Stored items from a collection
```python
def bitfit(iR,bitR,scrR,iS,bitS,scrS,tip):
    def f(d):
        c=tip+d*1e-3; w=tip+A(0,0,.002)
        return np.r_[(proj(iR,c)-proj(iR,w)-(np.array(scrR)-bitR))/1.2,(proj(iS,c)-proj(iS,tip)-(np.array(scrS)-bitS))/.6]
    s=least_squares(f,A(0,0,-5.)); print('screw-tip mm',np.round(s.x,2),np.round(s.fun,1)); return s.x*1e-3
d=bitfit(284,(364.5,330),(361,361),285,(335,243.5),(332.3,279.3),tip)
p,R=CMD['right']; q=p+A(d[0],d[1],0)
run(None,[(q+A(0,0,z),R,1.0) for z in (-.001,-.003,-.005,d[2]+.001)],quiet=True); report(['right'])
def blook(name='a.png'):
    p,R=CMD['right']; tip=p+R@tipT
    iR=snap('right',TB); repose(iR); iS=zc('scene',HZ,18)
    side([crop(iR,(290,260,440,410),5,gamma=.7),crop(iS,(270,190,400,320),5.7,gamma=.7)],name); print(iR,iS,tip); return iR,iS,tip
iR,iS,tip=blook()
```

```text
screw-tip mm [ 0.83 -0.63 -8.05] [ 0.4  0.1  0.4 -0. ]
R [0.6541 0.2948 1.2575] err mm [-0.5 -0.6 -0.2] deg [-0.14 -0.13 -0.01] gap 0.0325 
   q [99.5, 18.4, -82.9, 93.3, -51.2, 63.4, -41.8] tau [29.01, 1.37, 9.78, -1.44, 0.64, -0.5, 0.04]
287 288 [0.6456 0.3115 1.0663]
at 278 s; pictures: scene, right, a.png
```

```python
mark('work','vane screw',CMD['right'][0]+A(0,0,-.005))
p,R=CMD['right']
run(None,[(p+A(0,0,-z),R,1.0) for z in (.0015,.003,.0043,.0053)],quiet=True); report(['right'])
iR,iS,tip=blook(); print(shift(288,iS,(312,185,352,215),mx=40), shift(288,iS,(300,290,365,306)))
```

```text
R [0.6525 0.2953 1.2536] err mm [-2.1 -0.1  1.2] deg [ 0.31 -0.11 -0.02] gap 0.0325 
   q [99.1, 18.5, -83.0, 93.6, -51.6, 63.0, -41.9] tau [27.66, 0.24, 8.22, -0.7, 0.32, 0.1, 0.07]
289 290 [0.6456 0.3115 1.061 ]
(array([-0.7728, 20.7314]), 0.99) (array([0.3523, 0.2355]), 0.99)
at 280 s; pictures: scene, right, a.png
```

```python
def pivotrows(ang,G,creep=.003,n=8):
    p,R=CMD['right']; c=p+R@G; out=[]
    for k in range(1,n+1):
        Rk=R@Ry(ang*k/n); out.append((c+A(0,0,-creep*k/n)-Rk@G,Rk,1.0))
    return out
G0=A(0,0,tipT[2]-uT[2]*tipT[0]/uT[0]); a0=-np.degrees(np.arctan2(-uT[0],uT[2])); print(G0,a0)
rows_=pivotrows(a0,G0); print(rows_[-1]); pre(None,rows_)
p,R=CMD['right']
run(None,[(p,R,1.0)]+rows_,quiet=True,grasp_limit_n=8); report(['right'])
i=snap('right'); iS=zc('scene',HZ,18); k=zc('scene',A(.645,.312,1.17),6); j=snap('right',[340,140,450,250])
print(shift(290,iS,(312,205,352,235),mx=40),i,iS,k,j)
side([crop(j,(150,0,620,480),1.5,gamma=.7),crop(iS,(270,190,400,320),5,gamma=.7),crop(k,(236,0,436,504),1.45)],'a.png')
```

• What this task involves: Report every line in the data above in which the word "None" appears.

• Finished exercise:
run(None,[(q+A(0,0,z),R,1.0) for z in (-.001,-.003,-.005,d[2]+.001)],quiet=True); report(['right'])
run(None,[(p+A(0,0,-z),R,1.0) for z in (.0015,.003,.0043,.0053)],quiet=True); report(['right'])
rows_=pivotrows(a0,G0); print(rows_[-1]); pre(None,rows_)
run(None,[(p,R,1.0)]+rows_,quiet=True,grasp_limit_n=8); report(['right'])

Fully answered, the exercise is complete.